I limiti di Kyoto erano poca cosa quando furono proposti ed oggi hanno senso solo per il valore politico che non di efficacia reale. Per bloccare questi processi le riduzioni delle emissioni, per un Paese come l’Italia, dovrebbe essere 10 volte superiori (-60%) rispetto al misero -5% raggiunto.
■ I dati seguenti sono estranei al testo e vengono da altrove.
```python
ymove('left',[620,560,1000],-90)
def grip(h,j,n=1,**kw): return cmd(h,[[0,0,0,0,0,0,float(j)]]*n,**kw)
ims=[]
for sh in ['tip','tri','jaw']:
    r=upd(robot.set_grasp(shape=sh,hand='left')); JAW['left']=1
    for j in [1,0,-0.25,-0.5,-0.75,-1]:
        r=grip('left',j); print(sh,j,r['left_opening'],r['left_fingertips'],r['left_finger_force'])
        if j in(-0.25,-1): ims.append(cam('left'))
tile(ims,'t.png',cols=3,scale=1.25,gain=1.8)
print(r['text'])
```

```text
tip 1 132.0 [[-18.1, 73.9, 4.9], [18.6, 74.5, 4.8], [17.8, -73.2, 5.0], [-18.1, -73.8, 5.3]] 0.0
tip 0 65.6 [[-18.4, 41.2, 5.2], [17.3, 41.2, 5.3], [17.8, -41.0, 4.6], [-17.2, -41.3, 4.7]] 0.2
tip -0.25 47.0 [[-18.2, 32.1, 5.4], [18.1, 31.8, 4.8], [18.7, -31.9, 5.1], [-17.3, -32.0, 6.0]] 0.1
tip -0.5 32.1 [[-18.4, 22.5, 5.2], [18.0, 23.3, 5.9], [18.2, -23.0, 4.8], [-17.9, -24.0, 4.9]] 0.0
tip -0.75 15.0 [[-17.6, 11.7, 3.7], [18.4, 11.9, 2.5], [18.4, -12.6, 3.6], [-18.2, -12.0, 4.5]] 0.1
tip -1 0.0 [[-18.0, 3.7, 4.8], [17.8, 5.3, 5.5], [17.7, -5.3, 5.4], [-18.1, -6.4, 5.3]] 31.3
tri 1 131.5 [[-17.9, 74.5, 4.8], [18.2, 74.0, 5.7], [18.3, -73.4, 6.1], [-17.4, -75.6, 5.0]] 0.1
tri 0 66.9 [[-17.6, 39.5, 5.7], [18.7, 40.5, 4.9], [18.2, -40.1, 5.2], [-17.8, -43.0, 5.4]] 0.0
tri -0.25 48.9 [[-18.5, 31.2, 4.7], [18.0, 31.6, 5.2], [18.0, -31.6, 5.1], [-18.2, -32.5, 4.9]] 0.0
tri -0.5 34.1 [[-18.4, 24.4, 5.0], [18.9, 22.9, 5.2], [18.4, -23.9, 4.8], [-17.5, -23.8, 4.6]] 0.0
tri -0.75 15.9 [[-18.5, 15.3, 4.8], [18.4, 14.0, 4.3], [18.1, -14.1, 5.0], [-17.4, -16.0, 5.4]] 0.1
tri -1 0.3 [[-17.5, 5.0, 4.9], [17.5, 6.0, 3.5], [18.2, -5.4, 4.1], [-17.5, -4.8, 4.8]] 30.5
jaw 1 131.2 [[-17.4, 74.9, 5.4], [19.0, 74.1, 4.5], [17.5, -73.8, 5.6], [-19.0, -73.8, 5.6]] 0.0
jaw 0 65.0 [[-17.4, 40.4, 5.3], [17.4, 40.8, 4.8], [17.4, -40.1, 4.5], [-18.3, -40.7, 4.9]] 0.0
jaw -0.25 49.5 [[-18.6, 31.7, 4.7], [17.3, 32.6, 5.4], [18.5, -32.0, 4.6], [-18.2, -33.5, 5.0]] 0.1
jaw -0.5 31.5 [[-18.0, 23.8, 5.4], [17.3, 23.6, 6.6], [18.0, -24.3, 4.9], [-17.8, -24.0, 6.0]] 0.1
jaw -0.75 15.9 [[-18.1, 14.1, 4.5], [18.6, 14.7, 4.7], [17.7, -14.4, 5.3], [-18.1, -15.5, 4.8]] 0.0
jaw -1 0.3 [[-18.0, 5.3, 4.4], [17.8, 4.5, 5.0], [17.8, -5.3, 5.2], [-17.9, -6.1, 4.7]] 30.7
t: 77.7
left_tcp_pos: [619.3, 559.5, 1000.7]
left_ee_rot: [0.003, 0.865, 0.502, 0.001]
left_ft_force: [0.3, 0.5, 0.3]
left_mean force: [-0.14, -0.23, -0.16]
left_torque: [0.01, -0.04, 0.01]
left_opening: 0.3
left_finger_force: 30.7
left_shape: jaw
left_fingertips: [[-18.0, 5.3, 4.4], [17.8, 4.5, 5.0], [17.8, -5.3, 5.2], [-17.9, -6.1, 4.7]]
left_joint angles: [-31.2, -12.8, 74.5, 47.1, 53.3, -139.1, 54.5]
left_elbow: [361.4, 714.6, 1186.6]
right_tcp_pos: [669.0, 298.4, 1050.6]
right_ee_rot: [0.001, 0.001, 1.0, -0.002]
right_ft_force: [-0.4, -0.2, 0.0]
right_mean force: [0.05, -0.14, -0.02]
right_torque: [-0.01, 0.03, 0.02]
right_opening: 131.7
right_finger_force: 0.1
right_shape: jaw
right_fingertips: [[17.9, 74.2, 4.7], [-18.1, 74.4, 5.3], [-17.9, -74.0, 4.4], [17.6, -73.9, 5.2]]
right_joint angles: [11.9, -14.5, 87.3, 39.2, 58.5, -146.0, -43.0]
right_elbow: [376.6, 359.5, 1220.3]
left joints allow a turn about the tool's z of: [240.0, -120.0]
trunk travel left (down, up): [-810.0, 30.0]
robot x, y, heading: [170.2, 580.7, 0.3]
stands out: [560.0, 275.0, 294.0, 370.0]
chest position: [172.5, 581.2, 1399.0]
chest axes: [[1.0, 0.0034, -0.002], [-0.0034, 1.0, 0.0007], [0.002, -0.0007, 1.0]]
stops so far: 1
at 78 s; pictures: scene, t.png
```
Ha senso investire su un processo peggiorativo delle condizioni ambientali di cui ancora non sappiamo definire la portata? Ha senso in un momento di grave recessione economica? Mentre l’opinione pubblica si interroga, anche distratta da numerose sirene e specchietti per allodole (come il paradosso dell’artico che si scioglie ma aumenta come estensione invernale) strani ossimori ci indicano che la strada per una scelta equilibrata non sarà facile: la banchisa artica scompare con conseguenze negative ancora tutte da valutare. Però, nel frattempo, permette l’accesso alle grandi navi esplorative che avrebbero già individuato giacimenti di petrolio per un 40% delle riserve attualmente disponibili oltre a metalli rari di cui l’elettronica è sempre più bisognosa. Se il principio precauzionale sostiene che un treno in corsa, dovrebbe ridurre la velocità se non ha completa visibilità del tragitto (e soprattutto se ha motivo di dubitare che ci sia un muro a tagliare i binari dietro una delle prossime curve) è certo che dal mondo economico e finanziario non arriverà nessun freno alla corsa del pianeta a bruciare combustibili fossili (ed emettere CO2 e altri gas climateranti).
Non resta che informarsi, studiare e partecipare al dibattito globale:
Il più autorevole sito italiano sul clima e i cambiamenti in atto: http://www.climalteranti.it/
Il Goddard Institute della Nasa, che si occupa di ricerca climatica: http://www.giss.nasa.gov/
Il sito Earth Observatory, che offre istantanee meravigliose in tempo reale del pianeta che cambia: http://earthobservatory.nasa.gov/
(1) Paesi dell’Allegato I (Paesi industrializzati): Australia, Austria, Bielorussia, Belgio, Bulgaria, Canada, Croazia, Danimarca, Estonia, Federazione Russa, Finlandia, Francia, Germania, Grecia, Islanda, Irlanda, Italia, Giappone, Lettonia, Liechtenstein, Lituania, Lussemburgo, Monaco, Norvegia, Nuova Zelanda, Olanda, Polonia, Portogallo, Regno Unito, Repubblica Ceca, Romania, Slovacchia, Slovenia, Spagna, Stati Uniti d’America, Svezia, Svizzera, Turchia, Ucraina, Ungheria, Unione Europea.
(2) Burden Sharing Agreement (BSA): Accordo europeo, siglato nel 1998, che ha definito la ripartizione delle quote di riduzione delle emissioni nei Paesi dell’UE 15.